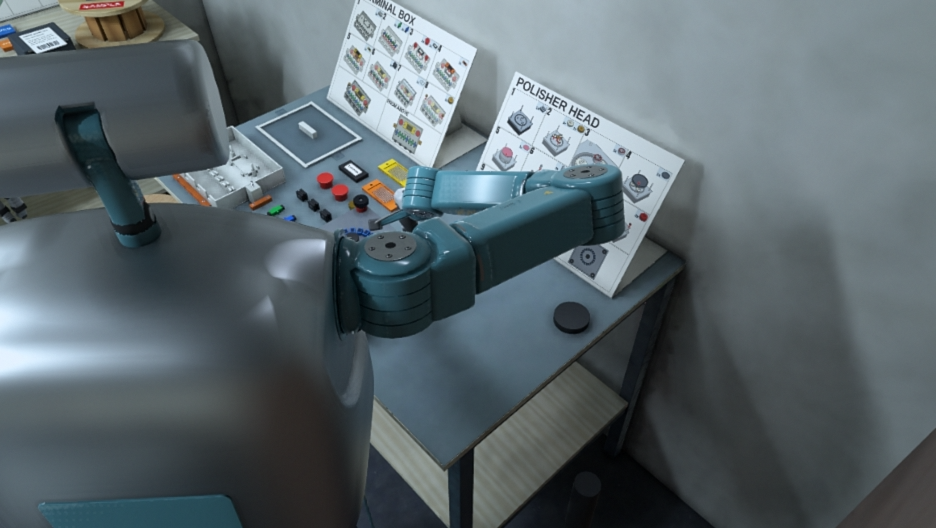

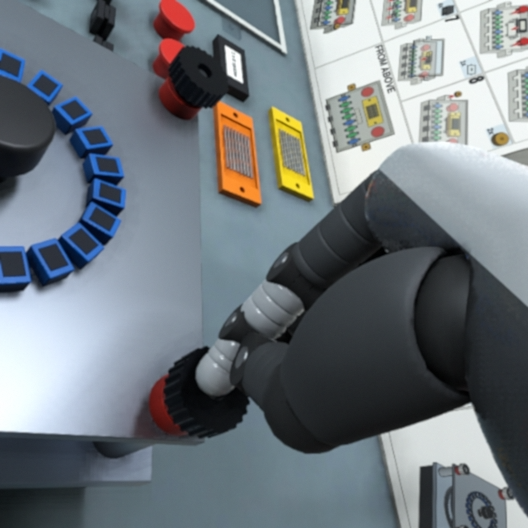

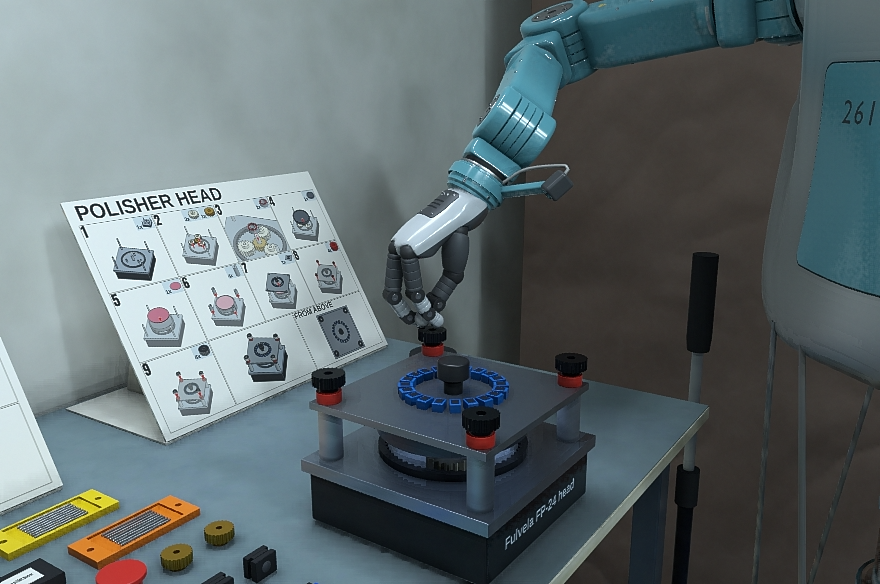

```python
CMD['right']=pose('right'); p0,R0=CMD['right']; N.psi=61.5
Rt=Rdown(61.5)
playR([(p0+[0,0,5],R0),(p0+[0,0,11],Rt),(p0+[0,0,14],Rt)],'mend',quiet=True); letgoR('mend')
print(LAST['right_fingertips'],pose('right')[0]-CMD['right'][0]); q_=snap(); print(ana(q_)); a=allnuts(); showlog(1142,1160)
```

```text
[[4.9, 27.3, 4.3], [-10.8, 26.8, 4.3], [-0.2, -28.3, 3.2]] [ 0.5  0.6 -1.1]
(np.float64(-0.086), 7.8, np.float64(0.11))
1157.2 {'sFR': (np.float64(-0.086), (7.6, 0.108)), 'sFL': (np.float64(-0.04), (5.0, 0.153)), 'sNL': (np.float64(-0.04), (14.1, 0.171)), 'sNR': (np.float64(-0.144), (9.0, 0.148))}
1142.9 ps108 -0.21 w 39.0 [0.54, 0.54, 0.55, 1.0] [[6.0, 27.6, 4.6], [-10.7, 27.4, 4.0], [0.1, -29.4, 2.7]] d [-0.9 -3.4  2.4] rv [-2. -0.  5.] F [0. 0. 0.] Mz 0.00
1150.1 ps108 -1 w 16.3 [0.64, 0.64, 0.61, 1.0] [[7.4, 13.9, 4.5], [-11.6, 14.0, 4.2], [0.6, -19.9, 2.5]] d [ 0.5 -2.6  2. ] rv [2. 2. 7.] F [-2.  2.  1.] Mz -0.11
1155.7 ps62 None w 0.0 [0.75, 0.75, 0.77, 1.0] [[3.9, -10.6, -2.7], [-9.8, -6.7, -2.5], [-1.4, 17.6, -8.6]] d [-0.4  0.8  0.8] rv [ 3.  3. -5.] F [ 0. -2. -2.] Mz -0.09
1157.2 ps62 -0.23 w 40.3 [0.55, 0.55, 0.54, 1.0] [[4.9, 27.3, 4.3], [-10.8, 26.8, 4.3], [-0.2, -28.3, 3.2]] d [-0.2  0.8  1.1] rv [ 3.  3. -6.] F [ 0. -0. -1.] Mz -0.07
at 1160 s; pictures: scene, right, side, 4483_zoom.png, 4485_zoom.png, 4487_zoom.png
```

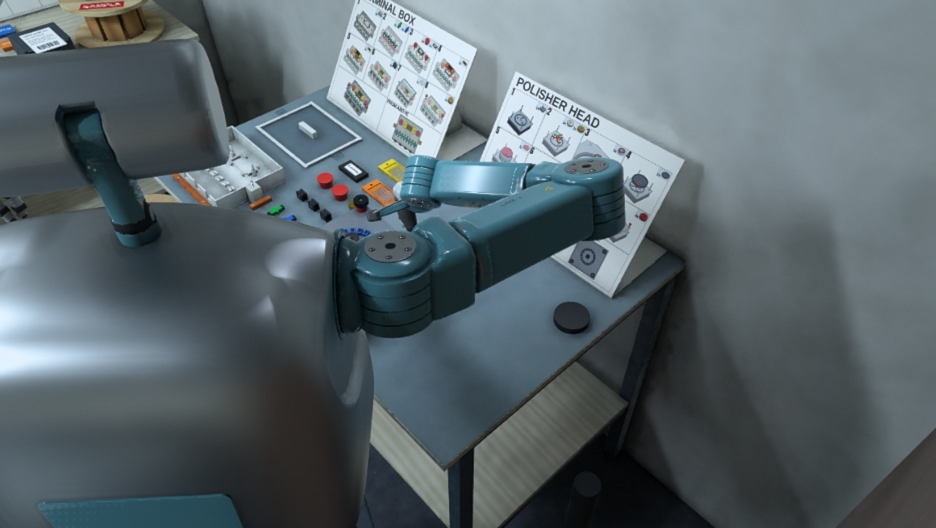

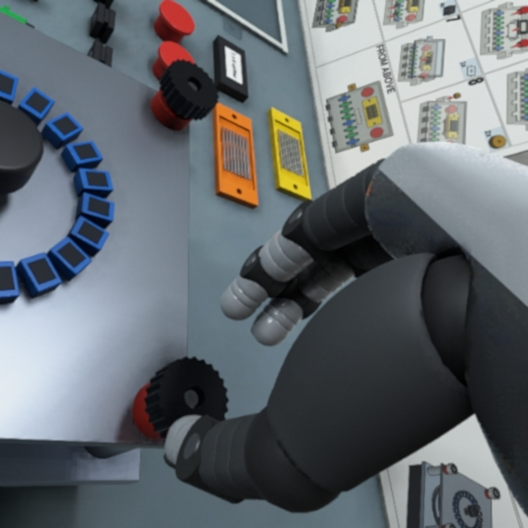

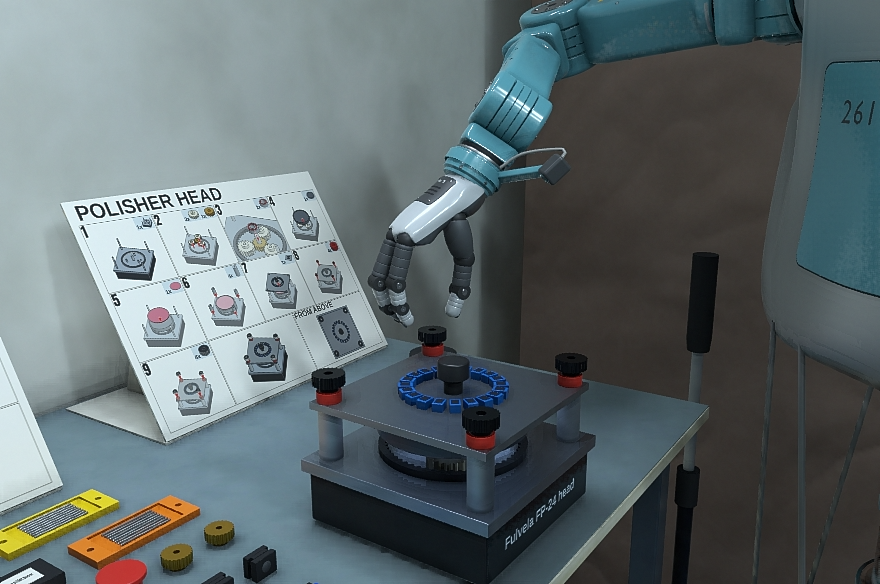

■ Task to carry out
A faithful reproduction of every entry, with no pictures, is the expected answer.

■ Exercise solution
```python
CMD['right']=pose('right'); p0,R0=CMD['right']; N.psi=61.5
Rt=Rdown(61.5)
playR([(p0+[0,0,5],R0),(p0+[0,0,11],Rt),(p0+[0,0,14],Rt)],'mend',quiet=True); letgoR('mend')
print(LAST['right_fingertips'],pose('right')[0]-CMD['right'][0]); q_=snap(); print(ana(q_)); a=allnuts(); showlog(1142,1160)
```

```text
[[4.9, 27.3, 4.3], [-10.8, 26.8, 4.3], [-0.2, -28.3, 3.2]] [ 0.5  0.6 -1.1]
(np.float64(-0.086), 7.8, np.float64(0.11))
1157.2 {'sFR': (np.float64(-0.086), (7.6, 0.108)), 'sFL': (np.float64(-0.04), (5.0, 0.153)), 'sNL': (np.float64(-0.04), (14.1, 0.171)), 'sNR': (np.float64(-0.144), (9.0, 0.148))}
1142.9 ps108 -0.21 w 39.0 [0.54, 0.54, 0.55, 1.0] [[6.0, 27.6, 4.6], [-10.7, 27.4, 4.0], [0.1, -29.4, 2.7]] d [-0.9 -3.4  2.4] rv [-2. -0.  5.] F [0. 0. 0.] Mz 0.00
1150.1 ps108 -1 w 16.3 [0.64, 0.64, 0.61, 1.0] [[7.4, 13.9, 4.5], [-11.6, 14.0, 4.2], [0.6, -19.9, 2.5]] d [ 0.5 -2.6  2. ] rv [2. 2. 7.] F [-2.  2.  1.] Mz -0.11
1155.7 ps62 None w 0.0 [0.75, 0.75, 0.77, 1.0] [[3.9, -10.6, -2.7], [-9.8, -6.7, -2.5], [-1.4, 17.6, -8.6]] d [-0.4  0.8  0.8] rv [ 3.  3. -5.] F [ 0. -2. -2.] Mz -0.09
1157.2 ps62 -0.23 w 40.3 [0.55, 0.55, 0.54, 1.0] [[4.9, 27.3, 4.3], [-10.8, 26.8, 4.3], [-0.2, -28.3, 3.2]] d [-0.2  0.8  1.1] rv [ 3.  3. -6.] F [ 0. -0. -1.] Mz -0.07
at 1160 s; pictures: scene, right, side, 4483_zoom.png, 4485_zoom.png, 4487_zoom.png
```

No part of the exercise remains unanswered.